There is another Yahoo Hack Day for Yahoo staff coming up next month. Last time was a blast and our hack continues to live on with a recent mention in BusinessWeek. I fully intend to participate and am already thinking about a few ideas but am even more psyched that we’re opening things up to the public for an open Hack Day on September 29th.

Rather than keep all the fun to ourselves, we decided to let the unwashed masses come in and try their hand at stitching something cool together at our first public Yahoo Hack Day. This is what it’s all about – why limit creativity to just a pool of 10,000?

If you think you have a better way of doing things, right on! Come over to the Yahoo headquarters in Sunnyvale on September 29th and show us the future as you would define it. Give something back, bank some karma and make them internets that much kinder & gentler.

Developer workshop on Friday followed by 24 hours of hacking capped with demos MC’d by Mike Arrington of TechCrunch and then a blowout, Yahoo-style pah-tey! For details and a sign up (hurry! space limited!) go to hackday.org. Should be a blast.

PS. If you can’t get past the “cyphertext” on hackday.org, let’s just say that’s our first intelligence test.

Yahoo Hack Day

Nice write up over on TechCrunch on a hack that I worked on with a team of seven other Yahoo’s spread out across the US.

Every couple of months groups of Yahoo’s band together to work on simple prototypes to work out a new concept or feature.
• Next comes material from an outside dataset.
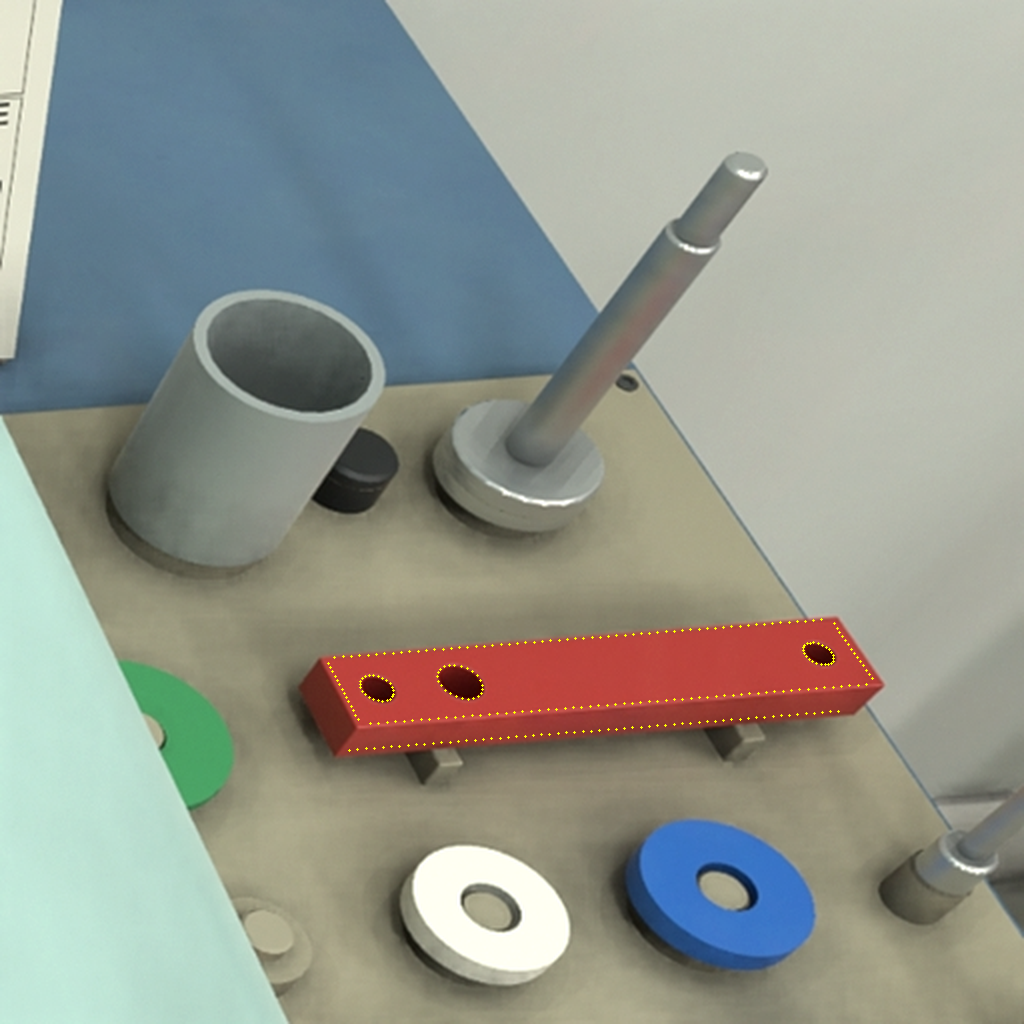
Most are simple extensions of existing Yahoo products that extend them in new and original ways, some just use API’s in a way to poke fun and get a laugh, and others are full-blown software or hardware wizadry that blow your mind with their creativity and flash.
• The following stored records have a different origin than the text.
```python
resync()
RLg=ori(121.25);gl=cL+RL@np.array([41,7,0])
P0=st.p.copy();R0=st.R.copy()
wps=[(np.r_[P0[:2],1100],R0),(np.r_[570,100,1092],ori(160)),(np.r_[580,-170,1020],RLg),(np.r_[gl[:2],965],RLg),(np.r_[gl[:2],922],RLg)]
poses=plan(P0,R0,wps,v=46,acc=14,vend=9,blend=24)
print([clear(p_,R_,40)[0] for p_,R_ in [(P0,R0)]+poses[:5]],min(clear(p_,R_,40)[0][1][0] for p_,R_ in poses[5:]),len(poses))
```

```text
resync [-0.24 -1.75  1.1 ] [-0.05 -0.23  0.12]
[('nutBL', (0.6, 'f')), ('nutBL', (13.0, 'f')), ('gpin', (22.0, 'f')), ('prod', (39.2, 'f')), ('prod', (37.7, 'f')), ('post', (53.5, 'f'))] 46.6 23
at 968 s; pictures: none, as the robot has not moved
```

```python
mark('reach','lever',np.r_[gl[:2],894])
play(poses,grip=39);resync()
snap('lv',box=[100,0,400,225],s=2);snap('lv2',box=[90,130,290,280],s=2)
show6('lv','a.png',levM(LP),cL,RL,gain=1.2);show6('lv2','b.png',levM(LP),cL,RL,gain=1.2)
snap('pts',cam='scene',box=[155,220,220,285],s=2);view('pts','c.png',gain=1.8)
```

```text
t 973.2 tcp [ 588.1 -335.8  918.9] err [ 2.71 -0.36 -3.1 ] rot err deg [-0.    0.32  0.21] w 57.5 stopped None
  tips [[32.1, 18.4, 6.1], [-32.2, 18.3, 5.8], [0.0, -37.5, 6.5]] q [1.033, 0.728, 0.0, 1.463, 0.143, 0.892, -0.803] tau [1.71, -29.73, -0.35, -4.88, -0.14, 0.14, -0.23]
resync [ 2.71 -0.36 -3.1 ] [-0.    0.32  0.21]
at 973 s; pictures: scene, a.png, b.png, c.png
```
The rules were simple. Teams have from noon on Thursday through to noon on Friday to take their project from a concept to a working prototype that can be demoed in front of a panel of judges in 90 seconds or less.
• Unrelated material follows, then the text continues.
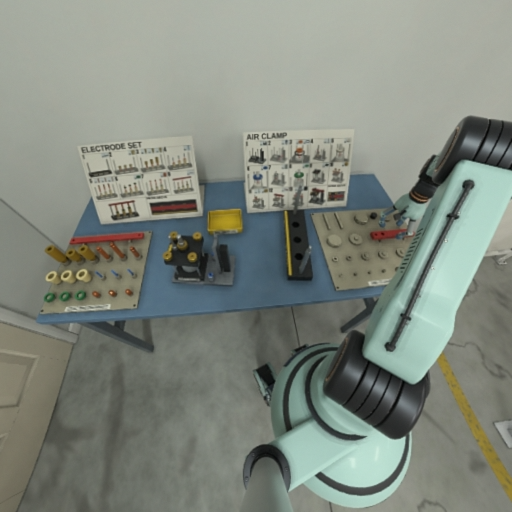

Recruiting for the team took place in the weeks leading up to hack day and as we got closer we had a rough idea of what we wanted to do and emails were traded on how to break up the tasks at hand. We found out that having two members from NYC helped us out b/c the time difference meant that the West Coast team could hand off to them in the early morning and catch some sleep while they carried the torch and picked up where we left off.

I learned many things at Hack Day and am really happy Yahoo gave me the chance to participate. I would argue that I learned almost as much about Product Management in those 24 hours than I did in two years when I was product manager at Factiva.com. 24 hours and a 90 second demo do wonders to focus your attention to the absolute core. What company would give their employees two half days of to scratch an itch and then give you a chance to get in front of folks like the CFO, co-founder, and Head of Product Strategy to let you state your case? What a cool company.

There were lots of highlights, unfortunately I can’t write about most of the hacks themselves but there were some great flashes of personality too. Chad bought a sound level meter to measure the cheers & hoots which were many and supportive. We were all running on fumes so all was forgiven. My favorite demo was the poor man’s karaoke machine (lyrics on the screen set to associated flickr images) which croaked on the flickr image part and just ended up being 90 seconds of Jeffery Bennett singing while he waited for his demo to work.

Jeff’s voice is not half bad either!